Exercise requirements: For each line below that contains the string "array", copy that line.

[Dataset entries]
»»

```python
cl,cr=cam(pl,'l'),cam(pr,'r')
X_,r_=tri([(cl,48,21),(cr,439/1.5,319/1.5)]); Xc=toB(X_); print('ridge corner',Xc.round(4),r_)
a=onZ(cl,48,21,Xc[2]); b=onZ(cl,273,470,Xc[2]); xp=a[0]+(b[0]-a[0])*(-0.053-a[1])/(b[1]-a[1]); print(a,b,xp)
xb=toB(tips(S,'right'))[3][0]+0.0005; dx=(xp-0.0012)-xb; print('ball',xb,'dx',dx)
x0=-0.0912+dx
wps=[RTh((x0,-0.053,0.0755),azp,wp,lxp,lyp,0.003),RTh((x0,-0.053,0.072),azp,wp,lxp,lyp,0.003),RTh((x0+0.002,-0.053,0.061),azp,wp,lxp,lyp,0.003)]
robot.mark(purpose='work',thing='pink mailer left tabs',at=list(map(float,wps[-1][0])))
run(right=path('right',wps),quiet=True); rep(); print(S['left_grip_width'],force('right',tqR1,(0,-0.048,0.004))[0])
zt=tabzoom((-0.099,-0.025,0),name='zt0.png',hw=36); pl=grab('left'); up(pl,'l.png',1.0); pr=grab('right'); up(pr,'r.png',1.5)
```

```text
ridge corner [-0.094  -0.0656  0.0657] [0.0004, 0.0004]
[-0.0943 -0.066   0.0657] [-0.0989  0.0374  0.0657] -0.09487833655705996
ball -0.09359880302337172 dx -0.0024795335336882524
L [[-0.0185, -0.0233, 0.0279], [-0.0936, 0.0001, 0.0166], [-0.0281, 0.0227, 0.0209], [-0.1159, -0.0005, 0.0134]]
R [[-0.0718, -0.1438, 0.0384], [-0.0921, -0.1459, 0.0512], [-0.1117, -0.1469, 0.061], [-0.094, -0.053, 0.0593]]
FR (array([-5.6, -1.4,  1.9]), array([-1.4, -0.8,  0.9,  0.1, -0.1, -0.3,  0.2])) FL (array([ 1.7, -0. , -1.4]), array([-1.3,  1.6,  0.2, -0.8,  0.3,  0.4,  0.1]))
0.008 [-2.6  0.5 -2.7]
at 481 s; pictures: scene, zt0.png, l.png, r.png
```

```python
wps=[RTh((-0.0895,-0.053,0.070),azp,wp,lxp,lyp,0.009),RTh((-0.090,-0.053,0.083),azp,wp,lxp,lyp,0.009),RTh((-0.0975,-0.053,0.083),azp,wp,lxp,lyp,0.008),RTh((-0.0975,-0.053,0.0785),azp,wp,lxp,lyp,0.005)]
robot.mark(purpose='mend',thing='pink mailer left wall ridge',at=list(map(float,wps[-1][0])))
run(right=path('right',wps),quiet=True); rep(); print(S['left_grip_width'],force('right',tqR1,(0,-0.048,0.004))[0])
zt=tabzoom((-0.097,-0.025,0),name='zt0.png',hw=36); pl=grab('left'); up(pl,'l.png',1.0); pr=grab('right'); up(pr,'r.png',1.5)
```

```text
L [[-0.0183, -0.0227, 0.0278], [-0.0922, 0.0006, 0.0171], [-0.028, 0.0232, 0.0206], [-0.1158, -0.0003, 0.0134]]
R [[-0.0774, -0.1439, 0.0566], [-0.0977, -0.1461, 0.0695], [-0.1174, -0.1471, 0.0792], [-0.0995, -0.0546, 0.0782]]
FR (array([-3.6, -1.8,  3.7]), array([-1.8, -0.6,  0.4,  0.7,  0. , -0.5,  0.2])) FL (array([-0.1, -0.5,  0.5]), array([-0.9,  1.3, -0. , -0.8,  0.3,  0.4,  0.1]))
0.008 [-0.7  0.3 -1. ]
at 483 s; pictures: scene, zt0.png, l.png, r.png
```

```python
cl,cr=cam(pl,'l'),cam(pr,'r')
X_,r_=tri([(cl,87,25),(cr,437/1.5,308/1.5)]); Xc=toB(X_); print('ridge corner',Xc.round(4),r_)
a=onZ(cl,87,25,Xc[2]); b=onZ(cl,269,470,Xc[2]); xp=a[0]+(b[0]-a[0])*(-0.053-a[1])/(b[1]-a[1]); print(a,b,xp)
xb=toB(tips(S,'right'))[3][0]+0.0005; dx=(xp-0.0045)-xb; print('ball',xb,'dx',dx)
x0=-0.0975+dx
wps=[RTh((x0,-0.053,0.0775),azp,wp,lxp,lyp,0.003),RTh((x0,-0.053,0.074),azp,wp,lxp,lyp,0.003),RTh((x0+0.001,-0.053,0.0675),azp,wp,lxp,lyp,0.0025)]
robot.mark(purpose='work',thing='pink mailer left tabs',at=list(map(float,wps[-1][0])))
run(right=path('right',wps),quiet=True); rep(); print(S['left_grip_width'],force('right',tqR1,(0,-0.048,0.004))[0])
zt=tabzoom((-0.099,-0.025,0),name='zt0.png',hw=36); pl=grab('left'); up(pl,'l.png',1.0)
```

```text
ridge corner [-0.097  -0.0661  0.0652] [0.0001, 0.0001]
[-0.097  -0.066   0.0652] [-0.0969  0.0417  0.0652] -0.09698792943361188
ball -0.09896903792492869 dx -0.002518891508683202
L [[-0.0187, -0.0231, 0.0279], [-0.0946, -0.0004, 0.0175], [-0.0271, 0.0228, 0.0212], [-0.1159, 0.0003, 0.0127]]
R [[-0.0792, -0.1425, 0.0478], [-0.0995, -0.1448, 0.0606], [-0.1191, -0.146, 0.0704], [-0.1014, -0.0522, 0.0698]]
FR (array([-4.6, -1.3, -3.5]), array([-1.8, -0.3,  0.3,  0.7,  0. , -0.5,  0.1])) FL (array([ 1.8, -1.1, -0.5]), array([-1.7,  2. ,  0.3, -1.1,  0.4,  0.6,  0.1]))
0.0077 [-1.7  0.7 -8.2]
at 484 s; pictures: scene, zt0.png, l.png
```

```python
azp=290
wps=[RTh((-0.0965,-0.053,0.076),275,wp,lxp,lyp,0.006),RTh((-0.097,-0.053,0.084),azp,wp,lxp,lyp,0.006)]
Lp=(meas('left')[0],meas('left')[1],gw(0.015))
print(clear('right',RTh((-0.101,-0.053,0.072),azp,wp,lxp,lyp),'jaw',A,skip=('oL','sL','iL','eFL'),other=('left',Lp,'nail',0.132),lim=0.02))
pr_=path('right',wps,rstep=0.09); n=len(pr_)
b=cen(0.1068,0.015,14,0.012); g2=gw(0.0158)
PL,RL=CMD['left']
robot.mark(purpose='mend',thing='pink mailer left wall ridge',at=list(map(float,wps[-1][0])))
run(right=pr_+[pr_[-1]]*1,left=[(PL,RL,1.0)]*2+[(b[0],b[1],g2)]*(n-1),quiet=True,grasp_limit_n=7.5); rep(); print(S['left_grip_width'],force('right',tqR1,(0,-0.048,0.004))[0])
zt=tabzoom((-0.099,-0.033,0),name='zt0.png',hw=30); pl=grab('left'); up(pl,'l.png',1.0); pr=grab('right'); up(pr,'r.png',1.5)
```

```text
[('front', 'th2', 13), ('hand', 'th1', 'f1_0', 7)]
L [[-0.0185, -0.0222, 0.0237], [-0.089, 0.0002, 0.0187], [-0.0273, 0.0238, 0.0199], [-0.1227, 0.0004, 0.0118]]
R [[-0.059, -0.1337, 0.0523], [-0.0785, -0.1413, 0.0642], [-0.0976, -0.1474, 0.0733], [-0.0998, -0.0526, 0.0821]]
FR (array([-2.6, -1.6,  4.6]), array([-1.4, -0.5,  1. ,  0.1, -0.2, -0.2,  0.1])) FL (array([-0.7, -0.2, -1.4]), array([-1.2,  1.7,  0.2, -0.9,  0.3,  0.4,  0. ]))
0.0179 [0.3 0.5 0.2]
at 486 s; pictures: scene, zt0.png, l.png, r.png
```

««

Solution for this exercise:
FR (array([-5.6, -1.4,  1.9]), array([-1.4, -0.8,  0.9,  0.1, -0.1, -0.3,  0.2])) FL (array([ 1.7, -0. , -1.4]), array([-1.3,  1.6,  0.2, -0.8,  0.3,  0.4,  0.1]))
FR (array([-3.6, -1.8,  3.7]), array([-1.8, -0.6,  0.4,  0.7,  0. , -0.5,  0.2])) FL (array([-0.1, -0.5,  0.5]), array([-0.9,  1.3, -0. , -0.8,  0.3,  0.4,  0.1]))
FR (array([-4.6, -1.3, -3.5]), array([-1.8, -0.3,  0.3,  0.7,  0. , -0.5,  0.1])) FL (array([ 1.8, -1.1, -0.5]), array([-1.7,  2. ,  0.3, -1.1,  0.4,  0.6,  0.1]))
FR (array([-2.6, -1.6,  4.6]), array([-1.4, -0.5,  1. ,  0.1, -0.2, -0.2,  0.1])) FL (array([-0.7, -0.2, -1.4]), array([-1.2,  1.7,  0.2, -0.9,  0.3,  0.4,  0. ]))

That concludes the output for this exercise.